I worry that this illustrates an inherent danger in today’s formula-phobic environment. If the only folks doing research on formula that isn’t trying to prove its inferiority are those working for formula companies, we are gonna be severely limited in what we find out. Wanting us all to live in a breastfeeding culture is not going to make the fact that the majority of moms use formula (even if it’s just as a supplement to breastfeeding) go away. It all seems rather punitive, doesn’t it? If we could improve formula, or give parents better guidance on formula feeding, why wouldn’t we? Maybe there is an underlying fear that finding ways of making formula feeding easier and healthier would be seen as undermining breastfeeding?
I also worry that formula feeders have been essentially left under the auspices of formula companies, who are out for profit (as well they should be, as a corporation) rather than altruism. For example, the best advice I could find on proper amounts/average feedings per day came from the literature accompanying the (dastardly) Similac sample pack I received in the mail. Other than that, all I found online was vague information couched in you-know-you-really-should-be-breastfeeding rhetoric. Some breastfeeding advocates say that they want to police the formula companies to protect us formula feeders as well; it seems ironic that their efforts have also made us rely on these same companies for most of our information.
My own pediatrician, who I adore, and who probably does know more about formula than any other doctor in our practice, still is lacking when it comes to formula knowledge. When discussing how to treat Fearlette’s reflux, she told us that the two types of thickened formulas on the market were interchangeable; that they both were “sensitive” formulations with partially broken down proteins. This is not the case. The Enfamil version, Enfamil AR, is just normal milk-based formula with rice starch; the Similac version is partially hydrolyzed. I know enough about this stuff to know what to look for, but what about the average new mom who doesn’t run a formula feeding blog?

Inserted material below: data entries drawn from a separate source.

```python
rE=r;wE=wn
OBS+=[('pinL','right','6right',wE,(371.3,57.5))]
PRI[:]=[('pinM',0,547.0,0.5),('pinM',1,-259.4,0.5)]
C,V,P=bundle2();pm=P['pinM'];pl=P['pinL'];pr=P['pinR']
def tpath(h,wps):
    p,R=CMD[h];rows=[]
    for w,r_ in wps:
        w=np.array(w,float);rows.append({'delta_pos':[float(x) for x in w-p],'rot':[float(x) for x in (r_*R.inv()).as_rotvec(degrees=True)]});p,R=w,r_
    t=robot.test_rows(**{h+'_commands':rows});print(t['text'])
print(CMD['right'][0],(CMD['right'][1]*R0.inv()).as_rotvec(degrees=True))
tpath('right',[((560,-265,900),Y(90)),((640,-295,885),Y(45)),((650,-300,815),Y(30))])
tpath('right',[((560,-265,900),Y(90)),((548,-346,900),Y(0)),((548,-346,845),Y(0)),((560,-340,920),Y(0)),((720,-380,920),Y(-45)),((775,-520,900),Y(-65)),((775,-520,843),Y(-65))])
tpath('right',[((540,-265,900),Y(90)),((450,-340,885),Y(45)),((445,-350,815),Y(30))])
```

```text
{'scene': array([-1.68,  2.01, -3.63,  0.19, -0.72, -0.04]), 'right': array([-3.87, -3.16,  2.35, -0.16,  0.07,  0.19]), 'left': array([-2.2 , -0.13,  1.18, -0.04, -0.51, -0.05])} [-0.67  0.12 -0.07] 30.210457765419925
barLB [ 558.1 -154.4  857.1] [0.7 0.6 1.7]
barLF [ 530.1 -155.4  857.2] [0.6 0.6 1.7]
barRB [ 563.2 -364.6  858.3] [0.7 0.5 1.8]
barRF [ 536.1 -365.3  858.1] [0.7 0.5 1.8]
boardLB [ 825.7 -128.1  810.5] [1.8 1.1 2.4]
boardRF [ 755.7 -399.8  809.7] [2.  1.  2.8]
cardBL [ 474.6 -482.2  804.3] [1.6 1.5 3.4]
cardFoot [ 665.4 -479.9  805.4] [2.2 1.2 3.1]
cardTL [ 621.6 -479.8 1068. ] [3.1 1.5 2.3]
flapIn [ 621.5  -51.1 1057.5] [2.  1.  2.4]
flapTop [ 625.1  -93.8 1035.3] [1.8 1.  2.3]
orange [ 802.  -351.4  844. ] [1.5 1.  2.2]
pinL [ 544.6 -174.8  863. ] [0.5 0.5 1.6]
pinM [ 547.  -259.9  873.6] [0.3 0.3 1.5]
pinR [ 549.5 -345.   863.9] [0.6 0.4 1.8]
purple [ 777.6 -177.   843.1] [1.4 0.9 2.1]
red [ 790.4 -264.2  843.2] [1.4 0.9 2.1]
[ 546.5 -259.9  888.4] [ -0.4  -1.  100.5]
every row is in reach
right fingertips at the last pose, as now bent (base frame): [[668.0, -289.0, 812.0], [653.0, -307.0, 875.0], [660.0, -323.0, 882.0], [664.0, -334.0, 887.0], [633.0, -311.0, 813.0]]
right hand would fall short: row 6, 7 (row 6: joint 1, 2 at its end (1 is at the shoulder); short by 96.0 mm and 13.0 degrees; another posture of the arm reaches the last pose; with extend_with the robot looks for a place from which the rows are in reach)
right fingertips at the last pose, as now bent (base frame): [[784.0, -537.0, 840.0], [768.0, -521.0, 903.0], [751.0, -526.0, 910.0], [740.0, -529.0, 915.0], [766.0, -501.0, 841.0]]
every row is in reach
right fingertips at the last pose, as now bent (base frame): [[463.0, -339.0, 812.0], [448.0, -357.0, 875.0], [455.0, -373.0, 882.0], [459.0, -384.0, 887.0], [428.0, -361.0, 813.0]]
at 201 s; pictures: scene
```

I’m rambling, but being thrown back in the formula trenches, this time with a more critical eye, has got me thinking. I really wonder if we aren’t missing the mark; that maybe in the valiant and necessary effort to get doctors and parents more educated on breastfeeding, we have created a generation of physicians unequipped to handle formula feeding parents, and thus a generation of formula feeders left to fend for themselves. I would posit that the average upwardly mobile, educated mom knows a ton more about breastfeeding than they do about formula – and that’s not saying much in either direction.
I can’t remember who proposed this, or what comment thread it was in, but someone mentioned that there should be “feeding consultants” available, who can advise on breastfeeding, formula feeding, and everything in between. This may be the most genius and timely idea I’ve heard when it comes to infant feeding issues. Someone who is judgment-free, who can approach each nursing or formula feeding dyad as unique entity, someone who is up to date on ALL the research, both on formula and breastmilk, and who can lobby the medical and research community to consider new ideas which would actually help parents and babies rather than stress them out more than they already are… Any volunteers?